How often do you get to visit your grandparents?

“I live in two cities: in Tashkent, I prepare my scientific thesis on source study, and in my native Bukhara, wh ere my wife and two daughters live, as well as parents, and almost all the relatives. When in Bukhara I visit the graves of grandparents, and then their home. Now, my uncle’s widow with children lives in that house.”

What difficulties have you encountered while working on the ‘Architectural Epigraphy of Uzbekistan’ series of albums?

“Following the publication of the first 12 volumes, over which we have worked for almost six years, I forgot about all the difficulties. We have 13 more books to publish, and I set myself for at least two years of hard work.

We faced the difficulties, the main of which was the composition of the creative team and providing it with the scope of work. Then the question: “Do we have specialists who will be able to implement this grand project?” was very serious. Today I can say that the project manager, the chairman of the editorial board, the Honored Journalist of Uzbekistan Firdavs Abdukhalikov coped with the task to compose a creative team, which could successfully continue the work on the project.”

What does it means to you to personally participate in the project?

“I want to dedicate my scientific work to the restoration of Uzbekistan’s cultural heritage, to show the world the contribution of our scientists in the development of civilization, to enter their manuscripts into scientific circulation. Therefore, reading epigraphic inscriptions for me, first of all, the study of a huge source of information. It should complement the picture of the history of our country, to reveal its unknown pages, to help deeper understand the historical significance of the particular monument.

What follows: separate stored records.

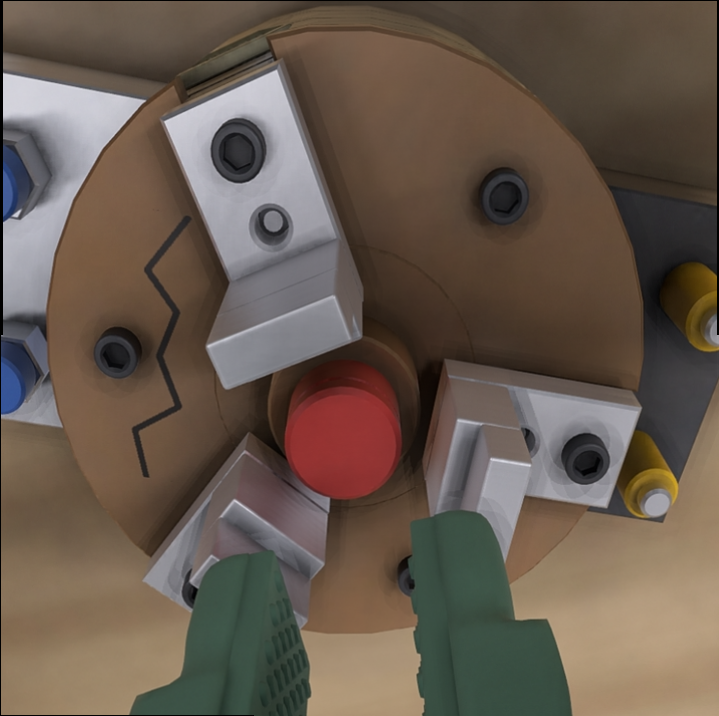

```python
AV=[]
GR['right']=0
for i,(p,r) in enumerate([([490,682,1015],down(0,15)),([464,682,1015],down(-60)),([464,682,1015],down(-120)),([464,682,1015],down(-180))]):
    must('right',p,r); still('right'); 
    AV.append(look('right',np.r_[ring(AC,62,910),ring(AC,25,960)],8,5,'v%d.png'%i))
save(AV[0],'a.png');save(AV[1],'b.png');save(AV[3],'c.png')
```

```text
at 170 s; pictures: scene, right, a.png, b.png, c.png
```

In addition, it is possible to talk a lot about the monuments of epigraphy as a cultural phenomenon. Today we can say that our epigraphy has absorbed all the best from the calligraphy of the Muslim world. It is illustrated in the aesthetics of its performance, and multilinguality. And texts on the walls of the magnificent architectural structures of Uzbekistan carry information about the monument. They keep many verses of outstanding poets of the East and the Arab world, sentences on the most relevant topics related to education. They brought us the wise instructions of ancestors to live in the peace and good, the benefits and the need to acquire knowledge, and calling for constant learning.”